MWWC #26: Solitude

This month’s wine writing challenge is SOLITUDE, as selected by last month’s winner Beth of Traveling Wine Chick.  Honestly, I’ve been feeling a bit at a loss with this topic, as I’ve spent quite a few previous MWWCs talking about how wine is best paired with great friends.  But even the most extroverted extrovert needs to reset sometimes, so with George Thorogood playing in my head–click on his name if you need background music!–here goes:

wine stain

I think one of the best things about summer is sitting outside and drinking wine.  Sure it’s a lot of fun with others, but it is equally enjoyable by oneself–sitting on the porch reading a book or lounging on the beach listening to the breaking of the waves.   It gives you time to relax, to enjoy, and to appreciate everything around you, like the delightful syrah-viognier blend you randomly picked out a few weeks back.

The thing I enjoy most about drinking in solitude is that it is very decadent.
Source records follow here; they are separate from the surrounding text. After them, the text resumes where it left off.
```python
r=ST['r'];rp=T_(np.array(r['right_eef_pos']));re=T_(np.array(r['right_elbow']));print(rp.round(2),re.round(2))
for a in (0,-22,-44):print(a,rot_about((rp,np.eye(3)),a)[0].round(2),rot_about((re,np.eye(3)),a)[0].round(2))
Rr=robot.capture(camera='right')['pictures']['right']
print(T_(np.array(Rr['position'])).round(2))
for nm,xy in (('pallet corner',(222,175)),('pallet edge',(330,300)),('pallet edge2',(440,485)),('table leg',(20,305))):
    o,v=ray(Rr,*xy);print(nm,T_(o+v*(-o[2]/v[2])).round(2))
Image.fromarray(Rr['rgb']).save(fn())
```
Opening a bottle of wine simply because you love it–not having to think about catering to anyone else’s palette or worrying that the food pairing is not quite right.  Taking your time to really get to know the wine.  Trying new styles and tastes you might not dream of trying in front of others (I mean, I know very well that my friends drink merlot when I’m not around!).
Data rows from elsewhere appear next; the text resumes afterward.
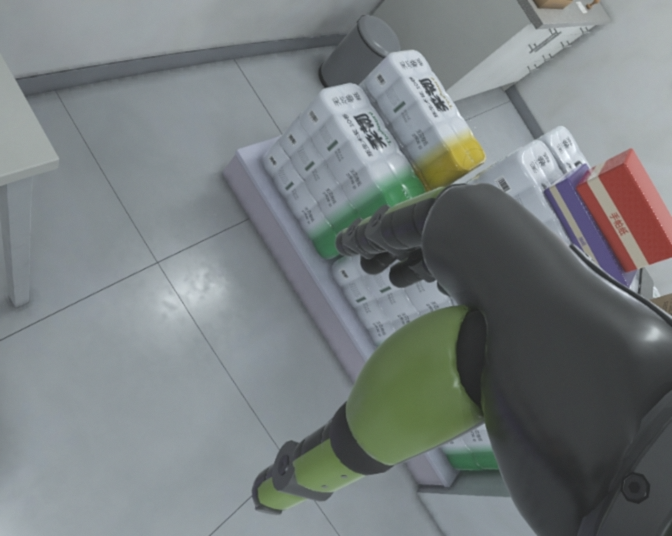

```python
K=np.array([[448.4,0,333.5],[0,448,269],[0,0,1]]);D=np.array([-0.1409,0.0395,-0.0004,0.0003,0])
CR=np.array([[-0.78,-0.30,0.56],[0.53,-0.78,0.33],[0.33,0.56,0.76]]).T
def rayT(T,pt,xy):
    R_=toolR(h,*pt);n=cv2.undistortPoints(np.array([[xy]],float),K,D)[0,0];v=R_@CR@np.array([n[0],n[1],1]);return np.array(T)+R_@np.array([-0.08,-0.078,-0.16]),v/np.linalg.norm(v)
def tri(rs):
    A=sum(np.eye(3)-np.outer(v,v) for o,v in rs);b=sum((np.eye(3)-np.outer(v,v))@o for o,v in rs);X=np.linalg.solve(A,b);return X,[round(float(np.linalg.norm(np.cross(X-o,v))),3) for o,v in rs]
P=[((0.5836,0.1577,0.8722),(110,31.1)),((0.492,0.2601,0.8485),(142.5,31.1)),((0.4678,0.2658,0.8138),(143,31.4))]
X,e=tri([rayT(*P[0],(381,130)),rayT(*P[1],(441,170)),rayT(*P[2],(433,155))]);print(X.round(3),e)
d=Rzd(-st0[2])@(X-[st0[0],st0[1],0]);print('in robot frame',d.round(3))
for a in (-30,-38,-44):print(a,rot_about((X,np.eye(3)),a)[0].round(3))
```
Plus you get the whole bottle to yourself.  Not that I’m telling you to drink the whole bottle (for legal disclaimer purposes).  I’m sure you can look up on Pinterest 846 things to do with leftover wine.  Personally, I always thought “leftover wine” was a myth or a horror story told to oenophiles…but if it is really a thing feel free to share your “friend’s” leftover wine horror stories suggestions.

whole bottle

If the thought of a bottle is too daunting, find a great little restaurant with a spectacular view and start with a glass.  Take your time to enjoy all the sensations of tasting the wine without expectations or boundaries and just allow yourself to enjoy.  Order food.  Enjoy it more.
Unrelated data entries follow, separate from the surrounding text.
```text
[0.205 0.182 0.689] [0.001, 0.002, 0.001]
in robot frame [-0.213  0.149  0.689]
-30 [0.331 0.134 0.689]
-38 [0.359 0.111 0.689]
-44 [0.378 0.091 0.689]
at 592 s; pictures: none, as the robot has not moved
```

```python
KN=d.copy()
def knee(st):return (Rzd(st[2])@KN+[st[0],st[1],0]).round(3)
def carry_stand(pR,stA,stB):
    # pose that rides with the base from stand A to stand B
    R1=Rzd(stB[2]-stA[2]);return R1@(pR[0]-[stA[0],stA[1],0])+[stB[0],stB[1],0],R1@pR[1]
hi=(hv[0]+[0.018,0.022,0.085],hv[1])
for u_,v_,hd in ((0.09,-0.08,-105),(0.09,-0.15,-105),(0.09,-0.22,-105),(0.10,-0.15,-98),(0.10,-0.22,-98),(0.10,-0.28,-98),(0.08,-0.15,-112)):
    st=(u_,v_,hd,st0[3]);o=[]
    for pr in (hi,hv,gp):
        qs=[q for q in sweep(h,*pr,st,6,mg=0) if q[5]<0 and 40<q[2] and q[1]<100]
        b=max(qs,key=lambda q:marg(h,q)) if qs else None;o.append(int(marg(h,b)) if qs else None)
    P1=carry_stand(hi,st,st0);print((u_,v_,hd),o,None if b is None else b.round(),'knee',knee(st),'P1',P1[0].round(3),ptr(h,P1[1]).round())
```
Several years ago, I found myself with a free afternoon in Sydney.  In need of a bit of respite, I happened across a little cafe near the Opera House with a fantastic view of the Harbour Bridge.  Fresh oysters were the special and I just couldn’t resist (I never can!).  The waiter recommended a New Zealand sauvignon blanc and while I’m not a big fan of the ol’ sauv blanc, I decided to give it a go.  BEST. DECISION. EVER. (or at least at that moment in time).  The crisp apple finish of the wine enhanced the creaminess of the oysters; the lapping of the waves and the cool breeze coming off of the water provided the perfect setting for allowing myself to just relax and indulge.  While I don’t remember the name of the aforementioned New Zealand sauvignon blanc (I know, epic fail!),  I vividly remember wishing I could bend time and make that moment last forever.

DSCN2815

That is the beauty of drinking in solitude: making an experience and enjoying the moment…of you.  I think in this day and age of technology we expect–no, we demand–to be entertained 24/7, when in reality what we need is more unplugging and appreciating not only what is around you, but what is you.

disconnect

Do yourself a favor and try it–you might like it.  I’m not asking you to make it nightly habit (for legal disclaimer purposes), but as a treat for yourself.  If you want to be even more decadent and celebratory, pop the bubbly (trust me you won’t be disappointed!)!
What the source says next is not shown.